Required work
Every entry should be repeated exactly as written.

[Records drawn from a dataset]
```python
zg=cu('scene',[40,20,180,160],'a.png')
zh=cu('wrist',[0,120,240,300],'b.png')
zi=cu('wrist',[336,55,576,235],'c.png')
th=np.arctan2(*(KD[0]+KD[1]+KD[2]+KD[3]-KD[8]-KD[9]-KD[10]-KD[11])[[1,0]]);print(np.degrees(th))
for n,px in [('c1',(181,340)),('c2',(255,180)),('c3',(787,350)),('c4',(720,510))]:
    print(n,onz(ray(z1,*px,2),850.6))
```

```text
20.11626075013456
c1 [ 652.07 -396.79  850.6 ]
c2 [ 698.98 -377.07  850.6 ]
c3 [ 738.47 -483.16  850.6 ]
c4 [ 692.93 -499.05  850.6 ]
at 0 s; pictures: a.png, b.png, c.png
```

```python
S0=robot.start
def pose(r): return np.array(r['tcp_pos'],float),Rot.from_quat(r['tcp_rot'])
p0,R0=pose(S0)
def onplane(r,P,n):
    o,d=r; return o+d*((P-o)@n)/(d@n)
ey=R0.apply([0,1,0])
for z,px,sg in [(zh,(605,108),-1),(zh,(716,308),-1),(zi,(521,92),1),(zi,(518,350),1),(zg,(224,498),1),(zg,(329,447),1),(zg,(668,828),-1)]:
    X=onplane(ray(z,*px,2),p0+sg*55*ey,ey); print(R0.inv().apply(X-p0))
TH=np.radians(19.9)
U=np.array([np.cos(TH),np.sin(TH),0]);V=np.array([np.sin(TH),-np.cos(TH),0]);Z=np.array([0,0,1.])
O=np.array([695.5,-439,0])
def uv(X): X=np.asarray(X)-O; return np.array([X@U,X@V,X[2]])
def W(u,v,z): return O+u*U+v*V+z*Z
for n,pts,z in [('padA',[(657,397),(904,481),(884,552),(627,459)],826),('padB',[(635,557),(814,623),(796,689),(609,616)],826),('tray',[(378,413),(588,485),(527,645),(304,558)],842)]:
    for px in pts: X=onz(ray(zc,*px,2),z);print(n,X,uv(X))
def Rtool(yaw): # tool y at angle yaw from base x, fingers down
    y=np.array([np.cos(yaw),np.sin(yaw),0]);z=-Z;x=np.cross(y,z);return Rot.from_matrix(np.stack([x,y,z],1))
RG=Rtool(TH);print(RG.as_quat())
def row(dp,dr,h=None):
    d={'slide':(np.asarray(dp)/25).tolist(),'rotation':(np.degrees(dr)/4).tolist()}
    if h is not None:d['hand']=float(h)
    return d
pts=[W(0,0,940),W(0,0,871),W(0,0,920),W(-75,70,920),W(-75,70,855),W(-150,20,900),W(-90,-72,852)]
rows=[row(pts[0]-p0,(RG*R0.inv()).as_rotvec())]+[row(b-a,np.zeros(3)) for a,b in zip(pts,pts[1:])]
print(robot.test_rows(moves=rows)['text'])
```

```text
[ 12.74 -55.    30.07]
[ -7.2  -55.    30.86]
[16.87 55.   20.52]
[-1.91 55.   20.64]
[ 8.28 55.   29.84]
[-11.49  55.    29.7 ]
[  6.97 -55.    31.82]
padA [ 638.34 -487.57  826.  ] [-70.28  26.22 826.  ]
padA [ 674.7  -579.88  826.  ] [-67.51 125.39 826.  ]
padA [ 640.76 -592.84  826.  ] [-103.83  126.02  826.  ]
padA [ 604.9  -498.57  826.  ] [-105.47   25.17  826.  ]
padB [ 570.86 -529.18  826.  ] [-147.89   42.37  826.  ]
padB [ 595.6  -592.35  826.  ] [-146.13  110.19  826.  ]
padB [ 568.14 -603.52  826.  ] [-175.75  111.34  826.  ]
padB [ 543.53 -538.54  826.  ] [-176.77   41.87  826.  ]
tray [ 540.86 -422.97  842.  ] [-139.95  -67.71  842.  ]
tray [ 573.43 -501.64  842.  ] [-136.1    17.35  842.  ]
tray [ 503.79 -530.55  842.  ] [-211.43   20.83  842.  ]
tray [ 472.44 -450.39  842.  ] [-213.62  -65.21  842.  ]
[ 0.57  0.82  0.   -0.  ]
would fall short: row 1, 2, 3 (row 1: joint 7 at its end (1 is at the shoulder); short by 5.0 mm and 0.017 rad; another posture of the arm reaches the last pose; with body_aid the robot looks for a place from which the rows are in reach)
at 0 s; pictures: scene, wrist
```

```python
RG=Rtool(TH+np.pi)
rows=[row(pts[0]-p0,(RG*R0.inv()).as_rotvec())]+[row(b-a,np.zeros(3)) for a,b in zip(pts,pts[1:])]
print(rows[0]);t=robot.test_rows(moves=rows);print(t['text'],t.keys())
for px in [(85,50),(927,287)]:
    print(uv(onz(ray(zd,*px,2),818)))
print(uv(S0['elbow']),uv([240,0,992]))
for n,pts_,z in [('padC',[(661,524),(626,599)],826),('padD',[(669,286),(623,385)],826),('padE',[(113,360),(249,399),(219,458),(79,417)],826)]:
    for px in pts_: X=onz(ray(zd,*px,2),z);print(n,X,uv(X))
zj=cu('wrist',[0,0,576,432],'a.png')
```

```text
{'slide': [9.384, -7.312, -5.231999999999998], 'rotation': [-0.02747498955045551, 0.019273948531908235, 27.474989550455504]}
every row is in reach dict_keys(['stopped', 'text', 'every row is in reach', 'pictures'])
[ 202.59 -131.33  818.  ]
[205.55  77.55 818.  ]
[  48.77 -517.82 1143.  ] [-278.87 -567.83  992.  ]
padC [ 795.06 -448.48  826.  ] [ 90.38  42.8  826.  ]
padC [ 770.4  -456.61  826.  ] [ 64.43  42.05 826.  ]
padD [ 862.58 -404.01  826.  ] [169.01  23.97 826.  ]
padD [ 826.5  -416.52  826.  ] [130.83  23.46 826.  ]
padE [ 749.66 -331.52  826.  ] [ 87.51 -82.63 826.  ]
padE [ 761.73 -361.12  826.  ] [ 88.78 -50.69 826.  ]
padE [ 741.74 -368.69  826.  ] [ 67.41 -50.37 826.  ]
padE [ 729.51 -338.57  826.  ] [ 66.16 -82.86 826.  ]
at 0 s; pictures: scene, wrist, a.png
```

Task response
```python
zg=cu('scene',[40,20,180,160],'a.png')
zh=cu('wrist',[0,120,240,300],'b.png')
zi=cu('wrist',[336,55,576,235],'c.png')
th=np.arctan2(*(KD[0]+KD[1]+KD[2]+KD[3]-KD[8]-KD[9]-KD[10]-KD[11])[[1,0]]);print(np.degrees(th))
for n,px in [('c1',(181,340)),('c2',(255,180)),('c3',(787,350)),('c4',(720,510))]:
    print(n,onz(ray(z1,*px,2),850.6))
```

```text
20.11626075013456
c1 [ 652.07 -396.79  850.6 ]
c2 [ 698.98 -377.07  850.6 ]
c3 [ 738.47 -483.16  850.6 ]
c4 [ 692.93 -499.05  850.6 ]
at 0 s; pictures: a.png, b.png, c.png
```

```python
S0=robot.start
def pose(r): return np.array(r['tcp_pos'],float),Rot.from_quat(r['tcp_rot'])
p0,R0=pose(S0)
def onplane(r,P,n):
    o,d=r; return o+d*((P-o)@n)/(d@n)
ey=R0.apply([0,1,0])
for z,px,sg in [(zh,(605,108),-1),(zh,(716,308),-1),(zi,(521,92),1),(zi,(518,350),1),(zg,(224,498),1),(zg,(329,447),1),(zg,(668,828),-1)]:
    X=onplane(ray(z,*px,2),p0+sg*55*ey,ey); print(R0.inv().apply(X-p0))
TH=np.radians(19.9)
U=np.array([np.cos(TH),np.sin(TH),0]);V=np.array([np.sin(TH),-np.cos(TH),0]);Z=np.array([0,0,1.])
O=np.array([695.5,-439,0])
def uv(X): X=np.asarray(X)-O; return np.array([X@U,X@V,X[2]])
def W(u,v,z): return O+u*U+v*V+z*Z
for n,pts,z in [('padA',[(657,397),(904,481),(884,552),(627,459)],826),('padB',[(635,557),(814,623),(796,689),(609,616)],826),('tray',[(378,413),(588,485),(527,645),(304,558)],842)]:
    for px in pts: X=onz(ray(zc,*px,2),z);print(n,X,uv(X))
def Rtool(yaw): # tool y at angle yaw from base x, fingers down
    y=np.array([np.cos(yaw),np.sin(yaw),0]);z=-Z;x=np.cross(y,z);return Rot.from_matrix(np.stack([x,y,z],1))
RG=Rtool(TH);print(RG.as_quat())
def row(dp,dr,h=None):
    d={'slide':(np.asarray(dp)/25).tolist(),'rotation':(np.degrees(dr)/4).tolist()}
    if h is not None:d['hand']=float(h)
    return d
pts=[W(0,0,940),W(0,0,871),W(0,0,920),W(-75,70,920),W(-75,70,855),W(-150,20,900),W(-90,-72,852)]
rows=[row(pts[0]-p0,(RG*R0.inv()).as_rotvec())]+[row(b-a,np.zeros(3)) for a,b in zip(pts,pts[1:])]
print(robot.test_rows(moves=rows)['text'])
```

```text
[ 12.74 -55.    30.07]
[ -7.2  -55.    30.86]
[16.87 55.   20.52]
[-1.91 55.   20.64]
[ 8.28 55.   29.84]
[-11.49  55.    29.7 ]
[  6.97 -55.    31.82]
padA [ 638.34 -487.57  826.  ] [-70.28  26.22 826.  ]
padA [ 674.7  -579.88  826.  ] [-67.51 125.39 826.  ]
padA [ 640.76 -592.84  826.  ] [-103.83  126.02  826.  ]
padA [ 604.9  -498.57  826.  ] [-105.47   25.17  826.  ]
padB [ 570.86 -529.18  826.  ] [-147.89   42.37  826.  ]
padB [ 595.6  -592.35  826.  ] [-146.13  110.19  826.  ]
padB [ 568.14 -603.52  826.  ] [-175.75  111.34  826.  ]
padB [ 543.53 -538.54  826.  ] [-176.77   41.87  826.  ]
tray [ 540.86 -422.97  842.  ] [-139.95  -67.71  842.  ]
tray [ 573.43 -501.64  842.  ] [-136.1    17.35  842.  ]
tray [ 503.79 -530.55  842.  ] [-211.43   20.83  842.  ]
tray [ 472.44 -450.39  842.  ] [-213.62  -65.21  842.  ]
[ 0.57  0.82  0.   -0.  ]
would fall short: row 1, 2, 3 (row 1: joint 7 at its end (1 is at the shoulder); short by 5.0 mm and 0.017 rad; another posture of the arm reaches the last pose; with body_aid the robot looks for a place from which the rows are in reach)
at 0 s; pictures: scene, wrist
```

```python
RG=Rtool(TH+np.pi)
rows=[row(pts[0]-p0,(RG*R0.inv()).as_rotvec())]+[row(b-a,np.zeros(3)) for a,b in zip(pts,pts[1:])]
print(rows[0]);t=robot.test_rows(moves=rows);print(t['text'],t.keys())
for px in [(85,50),(927,287)]:
    print(uv(onz(ray(zd,*px,2),818)))
print(uv(S0['elbow']),uv([240,0,992]))
for n,pts_,z in [('padC',[(661,524),(626,599)],826),('padD',[(669,286),(623,385)],826),('padE',[(113,360),(249,399),(219,458),(79,417)],826)]:
    for px in pts_: X=onz(ray(zd,*px,2),z);print(n,X,uv(X))
zj=cu('wrist',[0,0,576,432],'a.png')
```

```text
{'slide': [9.384, -7.312, -5.231999999999998], 'rotation': [-0.02747498955045551, 0.019273948531908235, 27.474989550455504]}
every row is in reach dict_keys(['stopped', 'text', 'every row is in reach', 'pictures'])
[ 202.59 -131.33  818.  ]
[205.55  77.55 818.  ]
[  48.77 -517.82 1143.  ] [-278.87 -567.83  992.  ]
padC [ 795.06 -448.48  826.  ] [ 90.38  42.8  826.  ]
padC [ 770.4  -456.61  826.  ] [ 64.43  42.05 826.  ]
padD [ 862.58 -404.01  826.  ] [169.01  23.97 826.  ]
padD [ 826.5  -416.52  826.  ] [130.83  23.46 826.  ]
padE [ 749.66 -331.52  826.  ] [ 87.51 -82.63 826.  ]
padE [ 761.73 -361.12  826.  ] [ 88.78 -50.69 826.  ]
padE [ 741.74 -368.69  826.  ] [ 67.41 -50.37 826.  ]
padE [ 729.51 -338.57  826.  ] [ 66.16 -82.86 826.  ]
at 0 s; pictures: scene, wrist, a.png
```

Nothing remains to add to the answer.